When looking into the ball, it should be sheltered from reflection, as it should offer a uniform tint, without any brilliant points. To obtain this result, it may be enveloped in a piece of dark foulard or velvet, or held in the hollow of the hand, or even at the fingertips, provided the conditions mentioned above have been observed. The object ought to be placed within the range of normal vision; the gaze should not be directed on to the surface of the crystal, but in the crystal itself. The knack of gazing inside the crystal is speedily acquired.
Mirrors also give very good results. They can be made like ordinary mirrors, or black like the famous mirrors of Bhatta, which are made of a special composition.

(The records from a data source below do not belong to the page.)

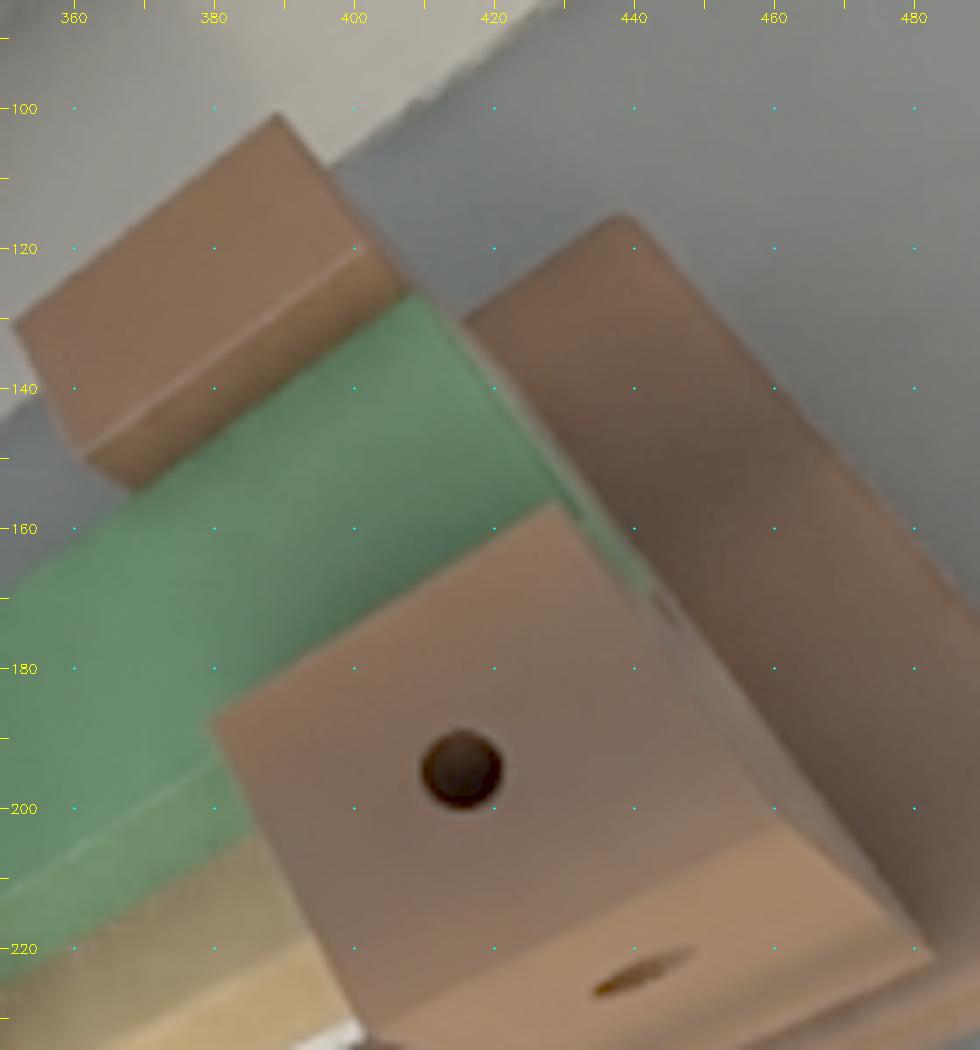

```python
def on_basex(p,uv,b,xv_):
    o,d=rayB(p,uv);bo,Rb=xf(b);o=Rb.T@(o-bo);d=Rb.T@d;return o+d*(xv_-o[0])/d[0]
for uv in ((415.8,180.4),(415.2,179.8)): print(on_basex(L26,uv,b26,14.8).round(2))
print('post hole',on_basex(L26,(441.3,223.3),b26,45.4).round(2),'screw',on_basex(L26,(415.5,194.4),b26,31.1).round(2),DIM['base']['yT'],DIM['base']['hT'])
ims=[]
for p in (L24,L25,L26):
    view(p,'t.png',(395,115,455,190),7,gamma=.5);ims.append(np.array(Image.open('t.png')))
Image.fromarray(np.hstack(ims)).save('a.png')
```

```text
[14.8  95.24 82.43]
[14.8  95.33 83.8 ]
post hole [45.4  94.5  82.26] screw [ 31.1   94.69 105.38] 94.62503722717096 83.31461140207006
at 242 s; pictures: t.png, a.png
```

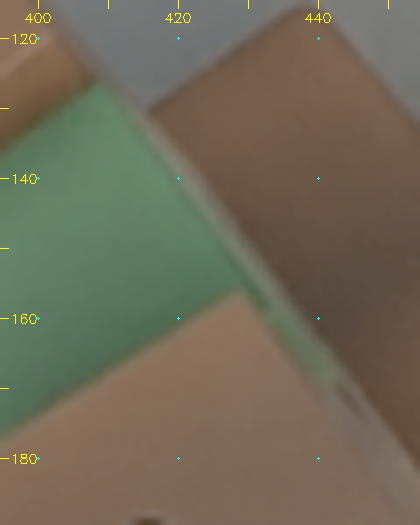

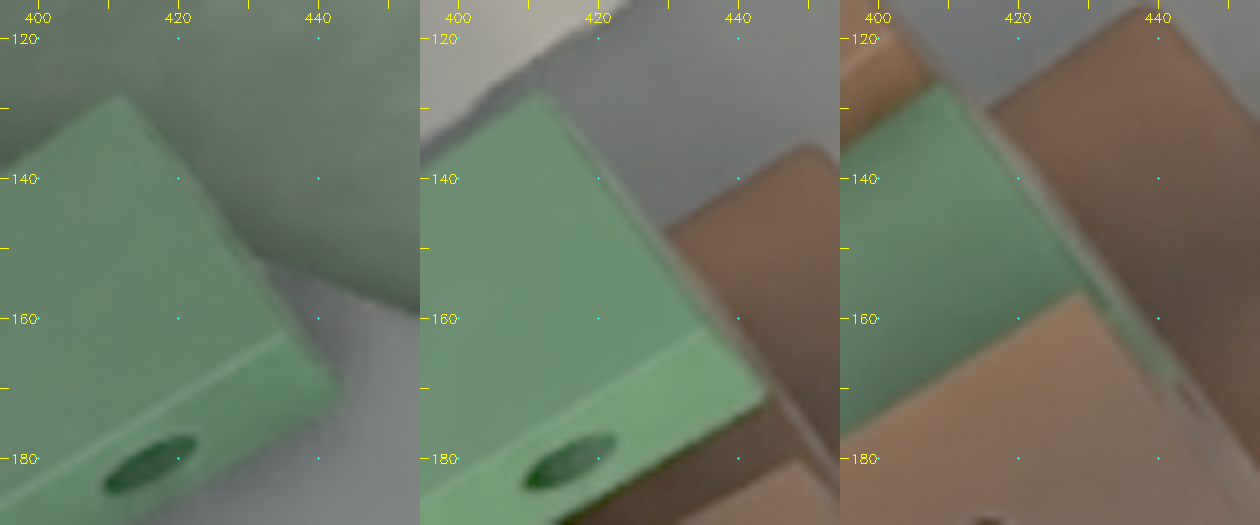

Sensitives say that the mirror should not reflect anything: it should present a uniform tint, e.g. that of the sky, blue or grey, but without the mixture of these colours as would be the case with a cloudy sky; in a room the ceiling may be reflected, if it be monochrome.
Under these conditions of operation I have sometimes observed results so extraordinary, as to confound the imagination. They appeared to me to tend towards demonstrating Kant’s idea of the relativity and contingency of time and space. It is very difficult to admit, that these two ordinates of our perceptions are exactly what they seem to be, unless we push the theory of coincidence to the absurd. But this would be shutting the door on all discussion, and on all intelligent examination of a fact apparently abnormal.

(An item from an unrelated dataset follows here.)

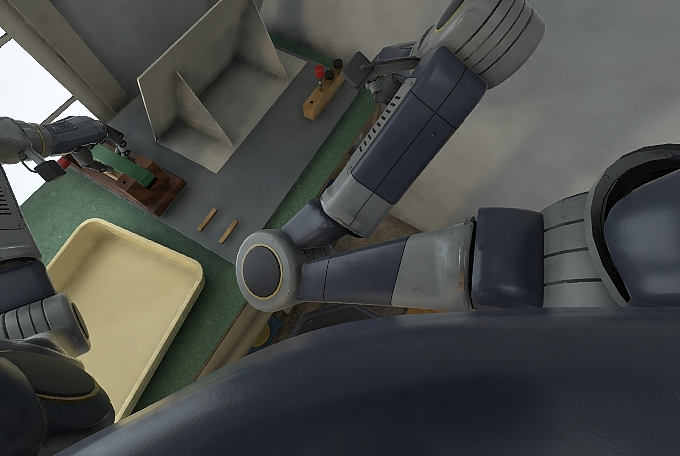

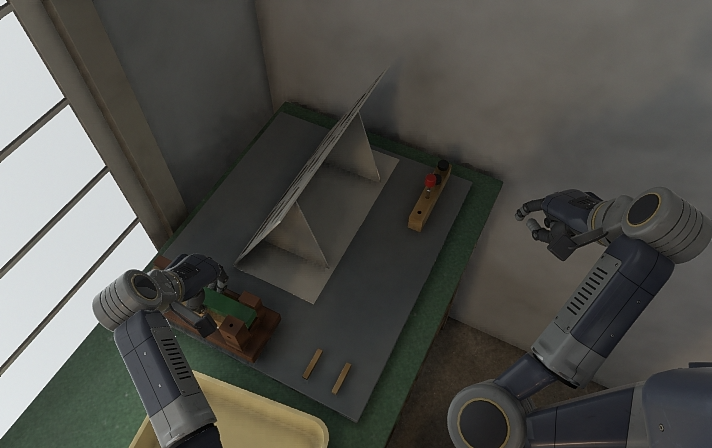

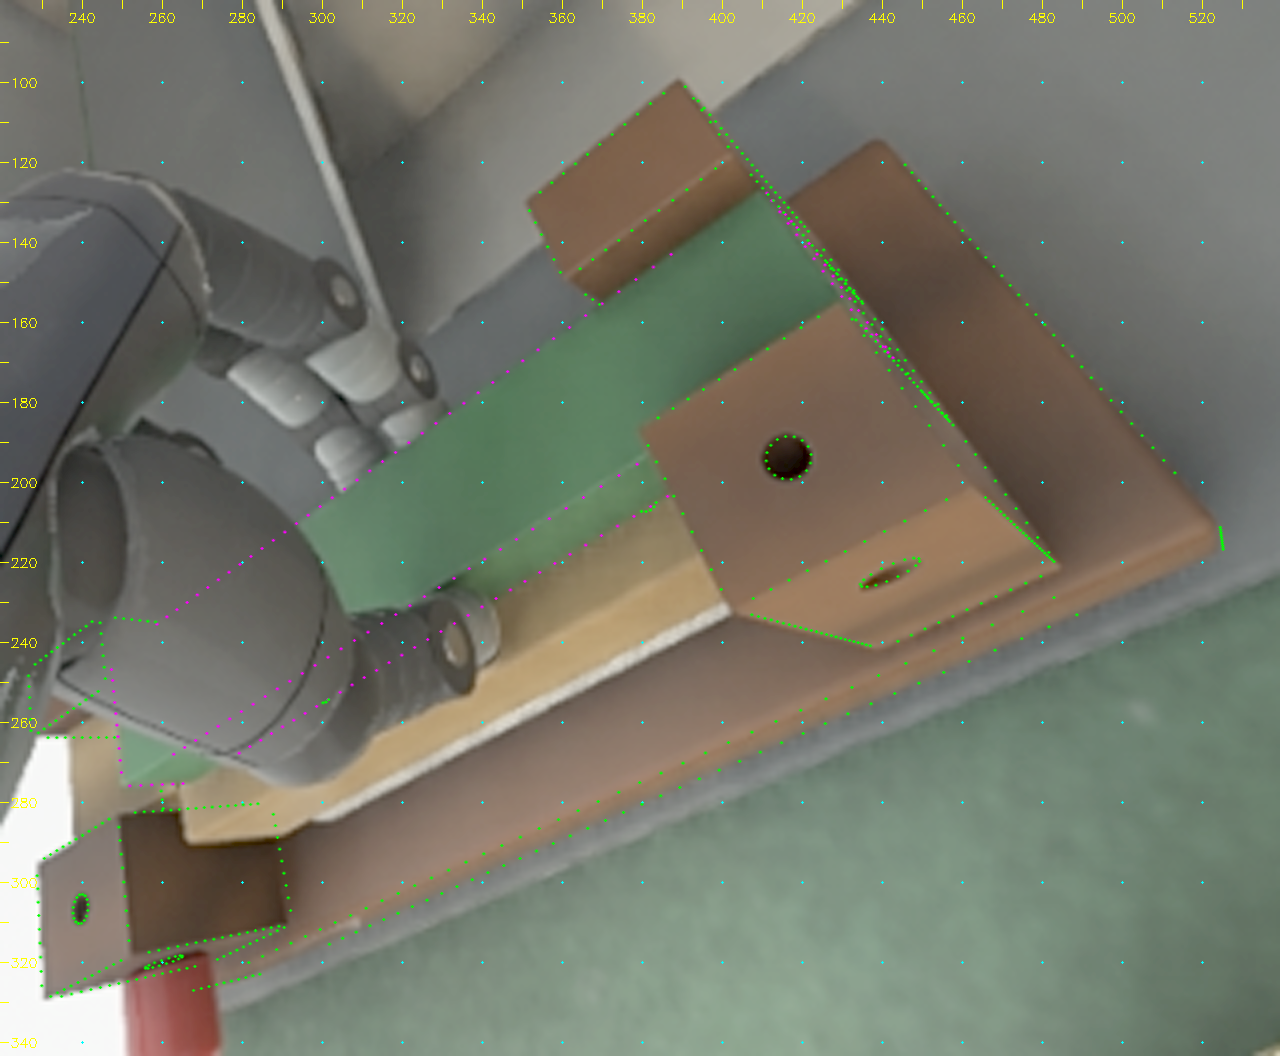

My observations have been made with different persons, and a great many have been pointed out to me. Sensitives, possessing the faculty of seeing in the crystal, are not rare. The analysis of the facts I have observed, or of which I hold first-hand reports, allows me to class these ‘hallucinations’(?) under six categories of increasing interest:—
A. Imagination—images, ordinary hallucination.
B. Forgotten souvenirs, recalled to memory in the form of visions.
C. Passed events, of which the sensitive affirms to have always been ignorant.
D. Present events, certainly unknown to the sensitive.
E. Future events.
F. Facts of doubtful interpretation.